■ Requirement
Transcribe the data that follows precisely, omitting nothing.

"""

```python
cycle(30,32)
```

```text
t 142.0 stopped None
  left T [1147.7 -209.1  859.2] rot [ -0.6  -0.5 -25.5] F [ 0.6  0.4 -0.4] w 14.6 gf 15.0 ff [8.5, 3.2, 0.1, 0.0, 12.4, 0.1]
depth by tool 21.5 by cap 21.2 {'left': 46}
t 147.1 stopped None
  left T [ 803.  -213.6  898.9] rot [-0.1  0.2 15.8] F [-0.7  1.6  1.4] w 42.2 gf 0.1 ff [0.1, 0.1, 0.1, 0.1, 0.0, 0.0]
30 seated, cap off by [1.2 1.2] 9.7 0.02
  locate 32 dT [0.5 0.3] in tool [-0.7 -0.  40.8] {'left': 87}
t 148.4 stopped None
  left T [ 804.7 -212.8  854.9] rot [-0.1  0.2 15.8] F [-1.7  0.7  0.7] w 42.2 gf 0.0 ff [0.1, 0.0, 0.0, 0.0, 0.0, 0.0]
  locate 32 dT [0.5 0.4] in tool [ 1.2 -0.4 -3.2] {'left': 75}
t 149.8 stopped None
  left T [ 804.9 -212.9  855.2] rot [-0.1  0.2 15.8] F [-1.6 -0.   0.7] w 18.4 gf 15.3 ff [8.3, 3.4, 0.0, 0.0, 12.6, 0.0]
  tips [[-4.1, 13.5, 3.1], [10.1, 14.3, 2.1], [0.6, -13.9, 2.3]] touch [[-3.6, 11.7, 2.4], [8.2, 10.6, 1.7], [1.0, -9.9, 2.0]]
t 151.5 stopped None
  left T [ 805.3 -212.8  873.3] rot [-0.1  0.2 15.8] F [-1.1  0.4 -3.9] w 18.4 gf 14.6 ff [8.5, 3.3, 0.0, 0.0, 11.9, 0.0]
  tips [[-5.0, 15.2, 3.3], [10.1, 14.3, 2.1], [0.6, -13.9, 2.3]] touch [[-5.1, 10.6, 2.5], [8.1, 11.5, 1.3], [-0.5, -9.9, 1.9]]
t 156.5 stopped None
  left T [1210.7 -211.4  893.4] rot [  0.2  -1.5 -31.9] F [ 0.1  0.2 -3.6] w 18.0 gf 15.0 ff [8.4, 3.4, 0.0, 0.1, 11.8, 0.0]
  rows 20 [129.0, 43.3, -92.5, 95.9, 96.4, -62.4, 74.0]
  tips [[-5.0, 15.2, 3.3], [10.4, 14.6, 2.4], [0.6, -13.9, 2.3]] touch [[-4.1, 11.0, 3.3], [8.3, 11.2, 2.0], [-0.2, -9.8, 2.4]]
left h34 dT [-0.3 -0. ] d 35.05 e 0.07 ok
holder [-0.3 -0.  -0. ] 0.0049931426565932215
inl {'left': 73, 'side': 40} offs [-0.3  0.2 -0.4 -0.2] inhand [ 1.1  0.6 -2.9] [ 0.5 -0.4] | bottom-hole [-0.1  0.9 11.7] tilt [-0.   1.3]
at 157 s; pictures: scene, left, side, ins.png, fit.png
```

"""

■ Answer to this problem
```python
cycle(30,32)
```

```text
t 142.0 stopped None
  left T [1147.7 -209.1  859.2] rot [ -0.6  -0.5 -25.5] F [ 0.6  0.4 -0.4] w 14.6 gf 15.0 ff [8.5, 3.2, 0.1, 0.0, 12.4, 0.1]
depth by tool 21.5 by cap 21.2 {'left': 46}
t 147.1 stopped None
  left T [ 803.  -213.6  898.9] rot [-0.1  0.2 15.8] F [-0.7  1.6  1.4] w 42.2 gf 0.1 ff [0.1, 0.1, 0.1, 0.1, 0.0, 0.0]
30 seated, cap off by [1.2 1.2] 9.7 0.02
  locate 32 dT [0.5 0.3] in tool [-0.7 -0.  40.8] {'left': 87}
t 148.4 stopped None
  left T [ 804.7 -212.8  854.9] rot [-0.1  0.2 15.8] F [-1.7  0.7  0.7] w 42.2 gf 0.0 ff [0.1, 0.0, 0.0, 0.0, 0.0, 0.0]
  locate 32 dT [0.5 0.4] in tool [ 1.2 -0.4 -3.2] {'left': 75}
t 149.8 stopped None
  left T [ 804.9 -212.9  855.2] rot [-0.1  0.2 15.8] F [-1.6 -0.   0.7] w 18.4 gf 15.3 ff [8.3, 3.4, 0.0, 0.0, 12.6, 0.0]
  tips [[-4.1, 13.5, 3.1], [10.1, 14.3, 2.1], [0.6, -13.9, 2.3]] touch [[-3.6, 11.7, 2.4], [8.2, 10.6, 1.7], [1.0, -9.9, 2.0]]
t 151.5 stopped None
  left T [ 805.3 -212.8  873.3] rot [-0.1  0.2 15.8] F [-1.1  0.4 -3.9] w 18.4 gf 14.6 ff [8.5, 3.3, 0.0, 0.0, 11.9, 0.0]
  tips [[-5.0, 15.2, 3.3], [10.1, 14.3, 2.1], [0.6, -13.9, 2.3]] touch [[-5.1, 10.6, 2.5], [8.1, 11.5, 1.3], [-0.5, -9.9, 1.9]]
t 156.5 stopped None
  left T [1210.7 -211.4  893.4] rot [  0.2  -1.5 -31.9] F [ 0.1  0.2 -3.6] w 18.0 gf 15.0 ff [8.4, 3.4, 0.0, 0.1, 11.8, 0.0]
  rows 20 [129.0, 43.3, -92.5, 95.9, 96.4, -62.4, 74.0]
  tips [[-5.0, 15.2, 3.3], [10.4, 14.6, 2.4], [0.6, -13.9, 2.3]] touch [[-4.1, 11.0, 3.3], [8.3, 11.2, 2.0], [-0.2, -9.8, 2.4]]
left h34 dT [-0.3 -0. ] d 35.05 e 0.07 ok
holder [-0.3 -0.  -0. ] 0.0049931426565932215
inl {'left': 73, 'side': 40} offs [-0.3  0.2 -0.4 -0.2] inhand [ 1.1  0.6 -2.9] [ 0.5 -0.4] | bottom-hole [-0.1  0.9 11.7] tilt [-0.   1.3]
at 157 s; pictures: scene, left, side, ins.png, fit.png
```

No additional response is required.